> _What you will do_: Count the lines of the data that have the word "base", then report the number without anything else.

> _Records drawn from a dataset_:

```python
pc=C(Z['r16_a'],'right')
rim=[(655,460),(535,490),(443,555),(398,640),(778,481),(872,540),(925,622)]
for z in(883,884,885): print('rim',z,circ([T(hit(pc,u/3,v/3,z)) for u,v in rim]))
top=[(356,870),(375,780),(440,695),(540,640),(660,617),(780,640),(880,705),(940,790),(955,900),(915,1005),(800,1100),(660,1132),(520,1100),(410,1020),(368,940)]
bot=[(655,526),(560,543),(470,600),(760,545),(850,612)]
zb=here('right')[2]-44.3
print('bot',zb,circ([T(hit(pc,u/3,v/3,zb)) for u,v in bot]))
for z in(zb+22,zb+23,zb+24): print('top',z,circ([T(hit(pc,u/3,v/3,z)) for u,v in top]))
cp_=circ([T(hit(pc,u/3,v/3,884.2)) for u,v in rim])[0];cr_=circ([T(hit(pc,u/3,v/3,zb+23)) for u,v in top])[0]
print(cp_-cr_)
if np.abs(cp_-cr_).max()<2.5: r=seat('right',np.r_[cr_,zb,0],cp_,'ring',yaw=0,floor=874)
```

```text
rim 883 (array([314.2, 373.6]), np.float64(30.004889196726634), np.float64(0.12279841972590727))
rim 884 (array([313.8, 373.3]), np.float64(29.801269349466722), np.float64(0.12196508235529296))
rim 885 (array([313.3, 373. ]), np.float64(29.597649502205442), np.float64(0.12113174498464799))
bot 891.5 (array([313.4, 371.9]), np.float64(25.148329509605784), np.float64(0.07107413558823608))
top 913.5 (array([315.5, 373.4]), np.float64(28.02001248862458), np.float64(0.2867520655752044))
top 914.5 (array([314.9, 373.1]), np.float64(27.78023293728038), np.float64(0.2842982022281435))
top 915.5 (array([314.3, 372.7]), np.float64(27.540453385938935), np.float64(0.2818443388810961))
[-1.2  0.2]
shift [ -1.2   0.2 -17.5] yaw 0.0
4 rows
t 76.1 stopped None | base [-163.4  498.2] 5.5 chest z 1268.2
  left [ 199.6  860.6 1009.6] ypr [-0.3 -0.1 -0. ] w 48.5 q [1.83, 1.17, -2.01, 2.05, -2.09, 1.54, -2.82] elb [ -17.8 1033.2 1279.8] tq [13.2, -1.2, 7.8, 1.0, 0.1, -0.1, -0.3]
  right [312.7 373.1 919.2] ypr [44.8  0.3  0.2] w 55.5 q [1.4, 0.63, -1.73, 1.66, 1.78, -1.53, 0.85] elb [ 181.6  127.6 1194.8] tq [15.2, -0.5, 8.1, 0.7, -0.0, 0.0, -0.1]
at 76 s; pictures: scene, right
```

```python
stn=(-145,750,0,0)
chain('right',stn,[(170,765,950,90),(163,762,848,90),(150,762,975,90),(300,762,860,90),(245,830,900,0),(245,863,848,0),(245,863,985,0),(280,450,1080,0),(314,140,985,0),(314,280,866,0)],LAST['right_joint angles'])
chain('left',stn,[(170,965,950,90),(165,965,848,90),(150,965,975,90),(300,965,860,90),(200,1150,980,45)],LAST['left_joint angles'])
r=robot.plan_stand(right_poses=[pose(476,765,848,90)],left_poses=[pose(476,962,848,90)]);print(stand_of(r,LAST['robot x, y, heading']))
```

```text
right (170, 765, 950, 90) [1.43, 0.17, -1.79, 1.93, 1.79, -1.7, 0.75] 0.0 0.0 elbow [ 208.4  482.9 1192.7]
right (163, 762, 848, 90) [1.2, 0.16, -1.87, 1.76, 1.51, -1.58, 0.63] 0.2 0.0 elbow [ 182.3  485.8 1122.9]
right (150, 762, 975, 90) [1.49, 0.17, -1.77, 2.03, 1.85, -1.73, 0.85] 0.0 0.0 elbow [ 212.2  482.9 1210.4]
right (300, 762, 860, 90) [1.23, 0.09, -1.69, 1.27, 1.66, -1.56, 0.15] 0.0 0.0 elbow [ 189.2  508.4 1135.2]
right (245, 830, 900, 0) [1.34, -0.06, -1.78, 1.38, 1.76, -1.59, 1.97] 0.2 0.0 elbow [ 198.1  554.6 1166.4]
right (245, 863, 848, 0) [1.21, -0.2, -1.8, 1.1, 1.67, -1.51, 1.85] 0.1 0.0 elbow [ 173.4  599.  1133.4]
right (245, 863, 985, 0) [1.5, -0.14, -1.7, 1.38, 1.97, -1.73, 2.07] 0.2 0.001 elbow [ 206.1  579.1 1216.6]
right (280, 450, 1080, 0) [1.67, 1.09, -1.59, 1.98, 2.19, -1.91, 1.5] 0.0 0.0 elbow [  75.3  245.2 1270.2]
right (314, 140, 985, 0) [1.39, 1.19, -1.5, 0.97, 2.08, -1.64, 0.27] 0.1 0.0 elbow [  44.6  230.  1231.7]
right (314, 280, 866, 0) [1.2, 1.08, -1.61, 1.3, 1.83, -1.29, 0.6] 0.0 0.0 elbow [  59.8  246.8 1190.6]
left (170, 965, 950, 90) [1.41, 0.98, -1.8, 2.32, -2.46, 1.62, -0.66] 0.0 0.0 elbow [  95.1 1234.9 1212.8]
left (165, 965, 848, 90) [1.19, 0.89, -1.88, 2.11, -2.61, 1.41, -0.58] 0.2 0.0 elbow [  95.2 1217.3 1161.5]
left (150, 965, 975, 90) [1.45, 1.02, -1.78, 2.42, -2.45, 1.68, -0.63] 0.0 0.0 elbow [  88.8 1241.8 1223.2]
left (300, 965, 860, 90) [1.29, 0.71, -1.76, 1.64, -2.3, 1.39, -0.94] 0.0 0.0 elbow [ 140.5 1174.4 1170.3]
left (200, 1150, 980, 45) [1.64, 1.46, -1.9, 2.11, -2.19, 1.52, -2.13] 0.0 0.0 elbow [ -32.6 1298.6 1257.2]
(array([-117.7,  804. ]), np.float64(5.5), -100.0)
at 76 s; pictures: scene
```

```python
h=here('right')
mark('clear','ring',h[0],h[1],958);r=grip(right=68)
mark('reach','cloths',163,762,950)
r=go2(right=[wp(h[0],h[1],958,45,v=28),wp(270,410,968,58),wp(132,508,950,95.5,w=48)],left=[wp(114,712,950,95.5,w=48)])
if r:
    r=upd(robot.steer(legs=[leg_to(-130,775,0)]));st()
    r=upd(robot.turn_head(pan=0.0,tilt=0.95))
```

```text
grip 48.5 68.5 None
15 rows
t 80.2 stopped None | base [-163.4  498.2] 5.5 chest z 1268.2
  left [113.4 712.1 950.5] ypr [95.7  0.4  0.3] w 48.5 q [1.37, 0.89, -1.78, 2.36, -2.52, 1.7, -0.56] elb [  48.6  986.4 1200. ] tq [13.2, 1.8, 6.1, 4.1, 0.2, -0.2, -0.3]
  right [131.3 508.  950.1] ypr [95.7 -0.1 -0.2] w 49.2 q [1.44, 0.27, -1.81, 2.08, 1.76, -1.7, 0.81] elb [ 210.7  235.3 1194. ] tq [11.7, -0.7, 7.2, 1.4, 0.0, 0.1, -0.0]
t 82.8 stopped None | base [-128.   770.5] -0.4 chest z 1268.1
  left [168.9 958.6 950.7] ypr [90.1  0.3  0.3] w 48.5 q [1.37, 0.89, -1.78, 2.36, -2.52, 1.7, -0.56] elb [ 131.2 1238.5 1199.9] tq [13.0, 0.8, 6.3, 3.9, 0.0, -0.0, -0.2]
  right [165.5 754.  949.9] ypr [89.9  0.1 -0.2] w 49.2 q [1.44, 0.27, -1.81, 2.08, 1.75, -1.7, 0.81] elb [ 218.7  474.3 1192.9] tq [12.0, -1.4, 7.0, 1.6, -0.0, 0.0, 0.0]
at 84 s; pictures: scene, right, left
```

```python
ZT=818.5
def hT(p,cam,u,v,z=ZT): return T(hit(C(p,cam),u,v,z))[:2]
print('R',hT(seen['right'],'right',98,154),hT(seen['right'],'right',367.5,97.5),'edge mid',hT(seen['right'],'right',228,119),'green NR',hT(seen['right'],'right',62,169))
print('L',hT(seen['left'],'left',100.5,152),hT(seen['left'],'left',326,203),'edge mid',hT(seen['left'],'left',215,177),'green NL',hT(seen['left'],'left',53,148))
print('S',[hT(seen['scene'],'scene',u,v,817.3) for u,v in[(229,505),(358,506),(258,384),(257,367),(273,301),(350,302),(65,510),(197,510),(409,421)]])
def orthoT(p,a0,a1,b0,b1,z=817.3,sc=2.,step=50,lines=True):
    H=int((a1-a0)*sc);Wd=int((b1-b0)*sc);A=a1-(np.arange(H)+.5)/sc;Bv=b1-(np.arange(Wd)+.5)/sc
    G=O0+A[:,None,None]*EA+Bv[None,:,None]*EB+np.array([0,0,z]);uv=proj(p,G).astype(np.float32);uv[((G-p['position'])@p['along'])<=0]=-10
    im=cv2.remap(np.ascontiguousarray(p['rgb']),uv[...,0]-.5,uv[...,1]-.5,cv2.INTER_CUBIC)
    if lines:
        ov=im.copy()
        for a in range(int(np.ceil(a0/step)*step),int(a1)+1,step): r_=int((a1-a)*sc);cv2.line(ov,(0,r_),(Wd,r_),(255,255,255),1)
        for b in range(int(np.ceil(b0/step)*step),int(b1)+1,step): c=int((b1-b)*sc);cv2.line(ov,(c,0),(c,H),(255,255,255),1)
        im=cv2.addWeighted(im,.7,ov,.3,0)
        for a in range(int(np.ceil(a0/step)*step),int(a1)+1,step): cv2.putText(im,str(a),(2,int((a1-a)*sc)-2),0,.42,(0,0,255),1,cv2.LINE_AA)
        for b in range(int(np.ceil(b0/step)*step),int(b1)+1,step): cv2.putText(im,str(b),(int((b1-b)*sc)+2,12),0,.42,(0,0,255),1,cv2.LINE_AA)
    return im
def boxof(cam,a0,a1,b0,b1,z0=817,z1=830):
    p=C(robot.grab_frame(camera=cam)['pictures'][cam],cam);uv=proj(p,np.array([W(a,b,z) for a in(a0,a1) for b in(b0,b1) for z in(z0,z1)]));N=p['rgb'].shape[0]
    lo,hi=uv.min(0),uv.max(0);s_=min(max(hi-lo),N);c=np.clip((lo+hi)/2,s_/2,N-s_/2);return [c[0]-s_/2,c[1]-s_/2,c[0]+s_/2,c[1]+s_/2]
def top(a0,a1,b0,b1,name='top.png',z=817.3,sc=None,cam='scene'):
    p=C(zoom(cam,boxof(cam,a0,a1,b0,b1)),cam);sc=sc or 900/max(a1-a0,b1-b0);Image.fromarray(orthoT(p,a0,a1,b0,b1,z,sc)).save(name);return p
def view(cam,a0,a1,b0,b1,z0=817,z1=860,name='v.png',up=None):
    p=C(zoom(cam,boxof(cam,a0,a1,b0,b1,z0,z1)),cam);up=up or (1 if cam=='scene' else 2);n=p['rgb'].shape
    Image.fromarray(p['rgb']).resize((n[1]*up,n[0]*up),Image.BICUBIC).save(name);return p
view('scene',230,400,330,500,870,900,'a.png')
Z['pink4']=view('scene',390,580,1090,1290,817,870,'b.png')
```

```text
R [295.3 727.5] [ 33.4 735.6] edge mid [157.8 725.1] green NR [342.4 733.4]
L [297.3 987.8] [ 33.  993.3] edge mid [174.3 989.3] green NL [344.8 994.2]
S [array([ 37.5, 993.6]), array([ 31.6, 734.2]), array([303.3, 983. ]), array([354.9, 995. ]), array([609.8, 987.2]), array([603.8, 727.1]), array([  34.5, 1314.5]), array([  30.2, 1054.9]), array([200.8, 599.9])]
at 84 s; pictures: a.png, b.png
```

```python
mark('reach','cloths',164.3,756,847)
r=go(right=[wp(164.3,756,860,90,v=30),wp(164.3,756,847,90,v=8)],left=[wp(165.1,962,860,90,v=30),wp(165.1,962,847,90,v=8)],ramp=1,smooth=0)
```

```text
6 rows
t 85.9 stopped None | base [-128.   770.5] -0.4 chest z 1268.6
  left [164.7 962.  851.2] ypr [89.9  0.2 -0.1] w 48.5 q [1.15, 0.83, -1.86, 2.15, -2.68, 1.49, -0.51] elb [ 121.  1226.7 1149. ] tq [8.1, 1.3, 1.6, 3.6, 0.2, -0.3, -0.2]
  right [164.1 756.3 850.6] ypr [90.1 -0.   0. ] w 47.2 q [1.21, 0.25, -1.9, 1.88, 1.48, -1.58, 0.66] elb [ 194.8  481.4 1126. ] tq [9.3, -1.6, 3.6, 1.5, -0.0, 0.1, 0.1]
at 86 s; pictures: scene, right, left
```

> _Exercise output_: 4